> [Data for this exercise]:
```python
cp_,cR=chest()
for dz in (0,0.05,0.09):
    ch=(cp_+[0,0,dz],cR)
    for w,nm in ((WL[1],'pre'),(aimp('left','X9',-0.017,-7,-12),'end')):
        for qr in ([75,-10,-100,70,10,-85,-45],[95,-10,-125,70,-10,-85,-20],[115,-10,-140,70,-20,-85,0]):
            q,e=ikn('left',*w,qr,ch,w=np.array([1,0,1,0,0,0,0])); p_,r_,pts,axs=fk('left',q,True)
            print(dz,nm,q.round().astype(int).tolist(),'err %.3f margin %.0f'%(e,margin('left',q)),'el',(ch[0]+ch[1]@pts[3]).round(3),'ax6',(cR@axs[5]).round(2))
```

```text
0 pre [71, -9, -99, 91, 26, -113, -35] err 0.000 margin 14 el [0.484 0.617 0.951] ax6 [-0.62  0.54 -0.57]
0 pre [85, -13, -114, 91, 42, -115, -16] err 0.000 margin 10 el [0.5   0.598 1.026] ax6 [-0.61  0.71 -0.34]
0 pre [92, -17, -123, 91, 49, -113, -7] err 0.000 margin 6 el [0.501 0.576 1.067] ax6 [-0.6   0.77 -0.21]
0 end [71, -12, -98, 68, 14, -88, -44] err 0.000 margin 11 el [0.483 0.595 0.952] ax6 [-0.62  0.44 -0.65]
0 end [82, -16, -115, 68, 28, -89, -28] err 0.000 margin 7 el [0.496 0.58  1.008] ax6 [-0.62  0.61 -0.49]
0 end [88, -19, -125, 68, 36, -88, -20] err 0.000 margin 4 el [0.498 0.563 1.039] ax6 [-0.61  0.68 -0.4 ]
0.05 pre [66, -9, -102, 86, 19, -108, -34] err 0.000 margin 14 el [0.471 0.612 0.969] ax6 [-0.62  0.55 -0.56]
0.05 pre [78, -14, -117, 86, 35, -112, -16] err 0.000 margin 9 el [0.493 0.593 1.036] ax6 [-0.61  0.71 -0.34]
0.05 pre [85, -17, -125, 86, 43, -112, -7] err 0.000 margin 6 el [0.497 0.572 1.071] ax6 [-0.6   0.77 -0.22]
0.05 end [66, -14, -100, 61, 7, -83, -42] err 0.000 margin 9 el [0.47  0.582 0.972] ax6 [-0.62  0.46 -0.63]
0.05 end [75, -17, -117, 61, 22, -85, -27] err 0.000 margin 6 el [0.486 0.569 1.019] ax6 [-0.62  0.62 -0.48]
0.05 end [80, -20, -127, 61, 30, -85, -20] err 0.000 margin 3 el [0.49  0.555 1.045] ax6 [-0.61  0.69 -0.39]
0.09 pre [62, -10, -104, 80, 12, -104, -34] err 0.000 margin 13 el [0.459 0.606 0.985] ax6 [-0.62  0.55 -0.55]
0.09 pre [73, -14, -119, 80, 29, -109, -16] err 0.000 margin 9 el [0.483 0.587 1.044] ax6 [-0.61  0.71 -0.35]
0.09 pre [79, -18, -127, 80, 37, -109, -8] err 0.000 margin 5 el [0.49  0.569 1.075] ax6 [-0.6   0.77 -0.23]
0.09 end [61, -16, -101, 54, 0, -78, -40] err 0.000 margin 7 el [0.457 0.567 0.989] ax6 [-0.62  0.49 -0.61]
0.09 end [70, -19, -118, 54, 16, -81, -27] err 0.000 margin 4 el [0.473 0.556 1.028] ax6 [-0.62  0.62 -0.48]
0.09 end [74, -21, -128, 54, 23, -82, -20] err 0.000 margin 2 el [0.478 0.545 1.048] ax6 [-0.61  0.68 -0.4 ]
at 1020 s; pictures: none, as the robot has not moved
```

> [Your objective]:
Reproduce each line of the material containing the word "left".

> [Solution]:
    for w,nm in ((WL[1],'pre'),(aimp('left','X9',-0.017,-7,-12),'end')):
            q,e=ikn('left',*w,qr,ch,w=np.array([1,0,1,0,0,0,0])); p_,r_,pts,axs=fk('left',q,True)
            print(dz,nm,q.round().astype(int).tolist(),'err %.3f margin %.0f'%(e,margin('left',q)),'el',(ch[0]+ch[1]@pts[3]).round(3),'ax6',(cR@axs[5]).round(2))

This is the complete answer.